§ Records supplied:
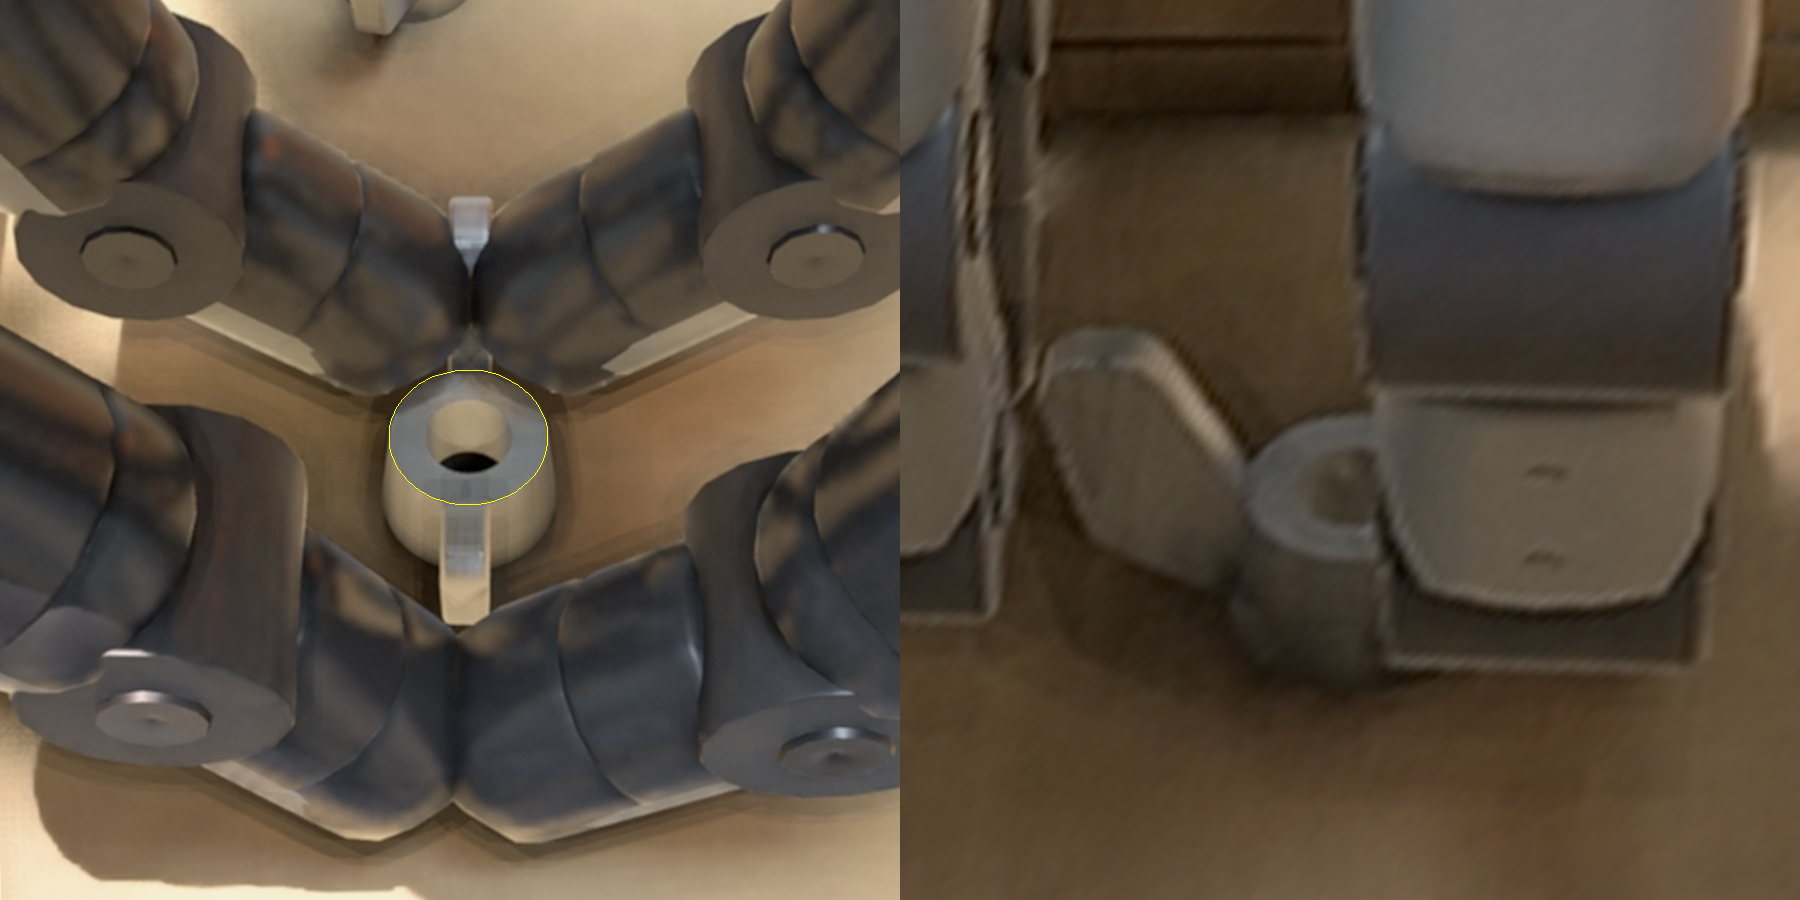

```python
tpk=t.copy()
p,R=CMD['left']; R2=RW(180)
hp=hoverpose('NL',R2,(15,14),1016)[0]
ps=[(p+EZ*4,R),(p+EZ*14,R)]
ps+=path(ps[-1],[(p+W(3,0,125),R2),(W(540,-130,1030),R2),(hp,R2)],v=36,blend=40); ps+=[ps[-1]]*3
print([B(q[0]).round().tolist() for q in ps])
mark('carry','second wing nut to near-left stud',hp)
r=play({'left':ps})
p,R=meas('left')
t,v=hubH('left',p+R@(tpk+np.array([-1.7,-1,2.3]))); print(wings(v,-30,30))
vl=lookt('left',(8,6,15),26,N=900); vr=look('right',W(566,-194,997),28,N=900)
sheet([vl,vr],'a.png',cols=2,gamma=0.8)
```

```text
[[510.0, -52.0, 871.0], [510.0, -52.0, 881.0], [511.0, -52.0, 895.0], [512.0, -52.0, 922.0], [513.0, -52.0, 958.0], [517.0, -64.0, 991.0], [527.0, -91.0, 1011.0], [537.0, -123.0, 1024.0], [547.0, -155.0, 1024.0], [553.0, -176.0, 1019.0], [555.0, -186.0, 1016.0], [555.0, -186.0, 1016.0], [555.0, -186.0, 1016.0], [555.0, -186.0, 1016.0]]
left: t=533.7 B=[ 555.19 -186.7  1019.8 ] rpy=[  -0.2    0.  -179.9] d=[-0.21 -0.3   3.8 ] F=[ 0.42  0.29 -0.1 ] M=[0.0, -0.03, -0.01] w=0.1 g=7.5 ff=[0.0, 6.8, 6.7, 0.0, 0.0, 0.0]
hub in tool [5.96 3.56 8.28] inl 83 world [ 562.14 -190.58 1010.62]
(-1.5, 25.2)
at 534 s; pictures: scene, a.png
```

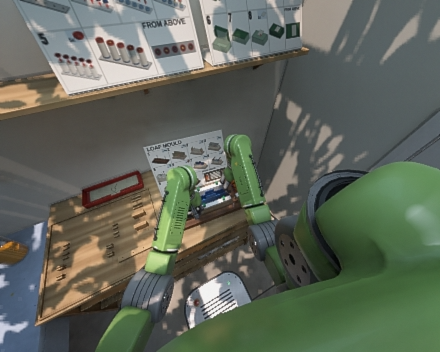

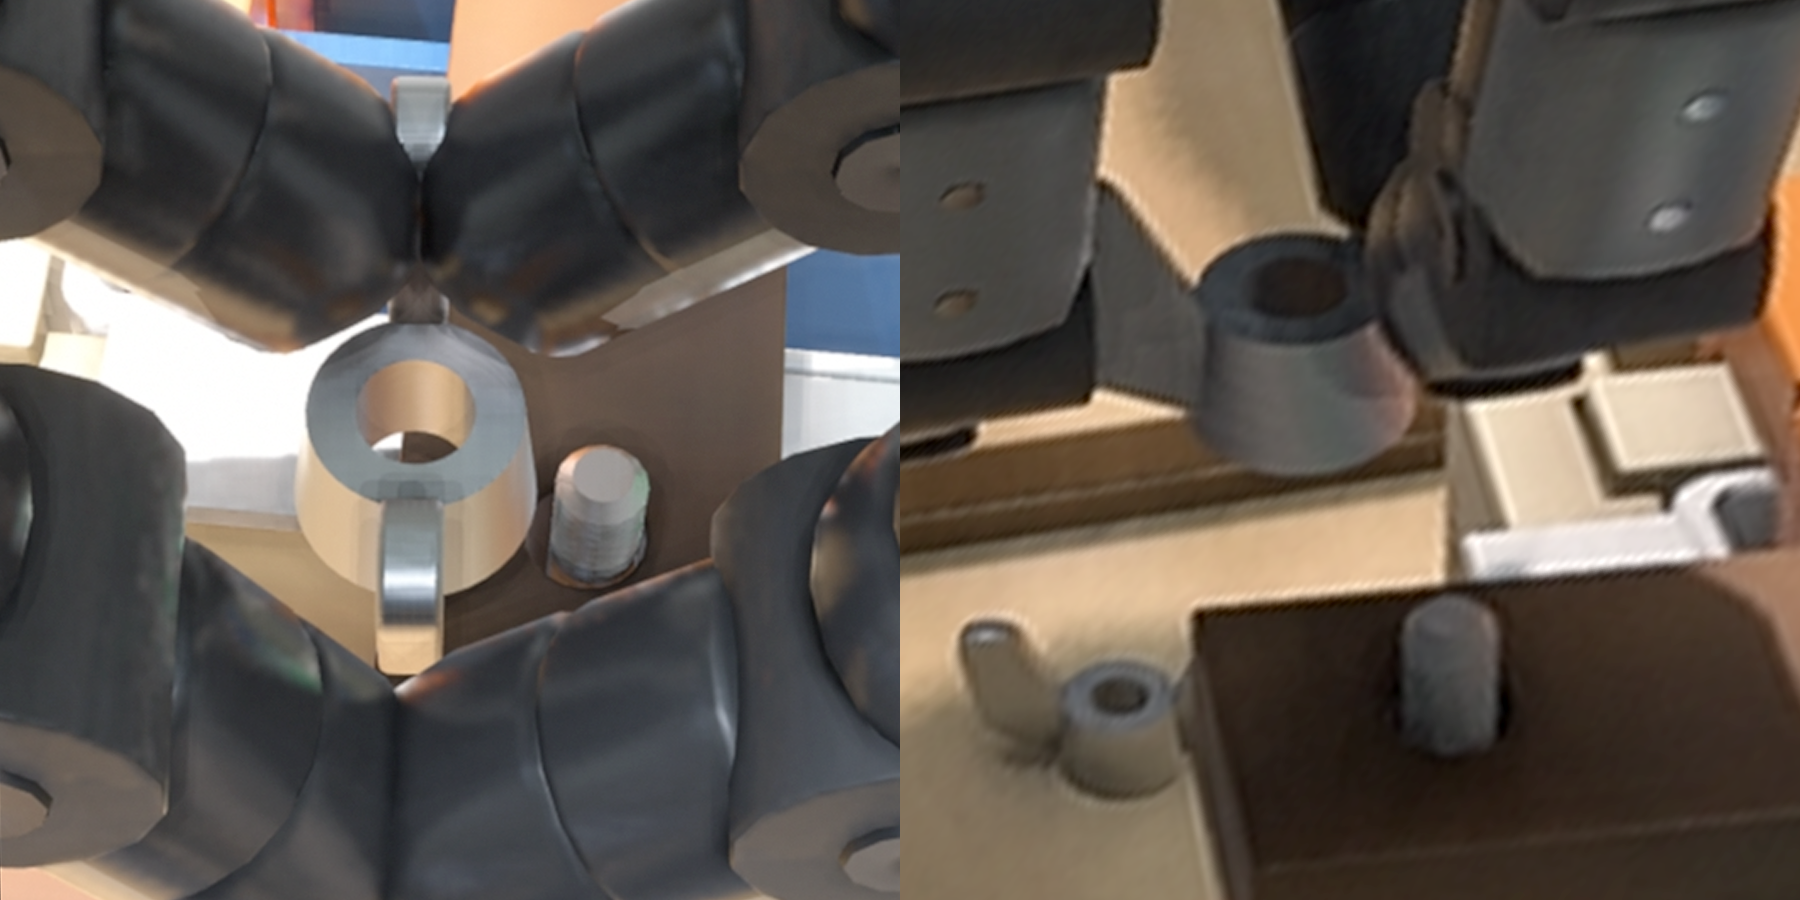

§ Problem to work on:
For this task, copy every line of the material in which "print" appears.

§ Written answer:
print([B(q[0]).round().tolist() for q in ps])
t,v=hubH('left',p+R@(tpk+np.array([-1.7,-1,2.3]))); print(wings(v,-30,30))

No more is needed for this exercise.